The drug that could treat the disease is not an antibiotic, but an anti-virulence compound that controls the toxin that kills the larvae but does not prompt the bacteria to mutate by threatening their survival.
“Research takes a long time. So right at this moment I can’t say what the impact will be in treating American foulbrood,” Prof. Merrill said. “However, I can say it’s going in the right direction that we need to characterize the toxins produced by the organism that causes American foulbrood or the impending crisis for the honeybee is going to get worse.”

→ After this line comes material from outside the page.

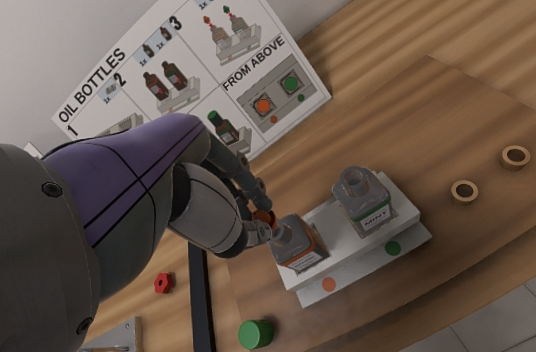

Long winters, virus-bearing varroa mites and pesticide exposure have contributed to declines in honeybee populations in North America and Europe. In Ontario, declining honey production and mounting costs of replacing dead bees have been blamed in part on neonicotinoid pesticides that are used to grow corn and soybeans.
In response, the Ontario government recently said it plans to impose rules that would reduce the use of the systemic pesticide by 80 per cent by 2017. Farmers who plant seeds treated with neonics would have to show their fields are susceptible to grubs, worms and other yield-destroying pests.
The move is opposed by the chemical companies that sell the pesticide-treated seeds and the Grain Farmers of Ontario, which says the restrictions will take away an important tool farmers use to protect their harvests.
A new poll of 1,000 Ontarians shows nearly 80 per cent support the provincial government’s plans to restrict the use of neonics, which scientists say impair bees’ foraging abilities and contribute to colony failure.
The poll, released by the Canadian Association of Physicians for the Environment, Friends of the Earth Canada and the Ontario Beekeepers’ Association, found support for the restrictions was strongest (85 per cent) in Southwestern Ontario, the heart of Canada’s corn-and-soybean region. Support was weakest, 60 per cent, in the central part of the province.
“Our food security depends on healthy pollinators,” said Gideon Forman of the Canadian Association of Physicians for the Environment. “Ontarians are aware of the current crisis and want the government to take action to protect bees.”